Но по-настоящему неузнаваемой стала вторая песня поэмы: гимн и хвала чуме в устах председателя пира, Эдварда Вальсингама (кстати о том, что он капитан и зовут его Эдвард, можно узнать лишь из вильсоновского оригинала — у Пушкина он лишен конкретных черт и подробностей, вроде имени собственного). У Вильсона Председатель сравнивает участь погибавших в битве на суше и на море с участью умирающих от чумы и старается убедить нас, что последние страдают меньше первых. Он сравнивает чуму с лихорадкой, с чахоткой, с параличом и пытается доказать, что она могущественнее всех болезней. Он хвалит чуму за то, что она срывает маску лицемерия и устраняет тех, кто мешает другим наслаждаться жизнью.

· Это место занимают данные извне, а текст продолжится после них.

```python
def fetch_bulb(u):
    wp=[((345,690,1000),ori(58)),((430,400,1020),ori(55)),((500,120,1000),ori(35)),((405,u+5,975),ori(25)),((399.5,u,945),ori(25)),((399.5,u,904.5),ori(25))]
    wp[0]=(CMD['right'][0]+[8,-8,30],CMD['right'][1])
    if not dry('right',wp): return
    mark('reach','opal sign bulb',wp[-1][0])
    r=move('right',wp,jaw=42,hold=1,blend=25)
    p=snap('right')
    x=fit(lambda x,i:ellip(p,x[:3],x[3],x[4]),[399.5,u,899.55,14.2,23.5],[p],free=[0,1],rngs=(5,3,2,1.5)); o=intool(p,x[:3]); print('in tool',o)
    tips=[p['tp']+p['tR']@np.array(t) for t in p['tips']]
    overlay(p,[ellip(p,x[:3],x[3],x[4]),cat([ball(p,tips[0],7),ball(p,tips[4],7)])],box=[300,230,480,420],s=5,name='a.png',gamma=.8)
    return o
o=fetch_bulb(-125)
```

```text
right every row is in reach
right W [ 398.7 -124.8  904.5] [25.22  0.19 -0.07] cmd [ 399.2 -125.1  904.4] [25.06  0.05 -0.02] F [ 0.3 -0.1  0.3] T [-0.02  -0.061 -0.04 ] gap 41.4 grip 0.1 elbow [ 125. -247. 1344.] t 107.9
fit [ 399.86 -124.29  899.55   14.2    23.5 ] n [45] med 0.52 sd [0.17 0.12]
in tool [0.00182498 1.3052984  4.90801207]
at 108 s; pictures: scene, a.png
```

Чума изобличает ложь судьи и попа, отдает золото скупца его законному обладателю, наконец, дарует свободу любовникам. С другой стороны, Вильсон постоянно развенчивает „грозную царицу“. И то, с чем он должен был бороться, чтобы победить (страх смерти), объявляет просто несуществующим. Его задача — пресечь ссоры, положить предел женским обморокам, рассеять мрак, насылаемый заразой на умы людей, мрак страха. И он рассуждает: умирающим от чумы — кончина в постели и готовая могила; живущим — свобода и наслаждение. Каждому — свое. К чему же тогда все страхи? Их не должно быть, а значит, их не существует.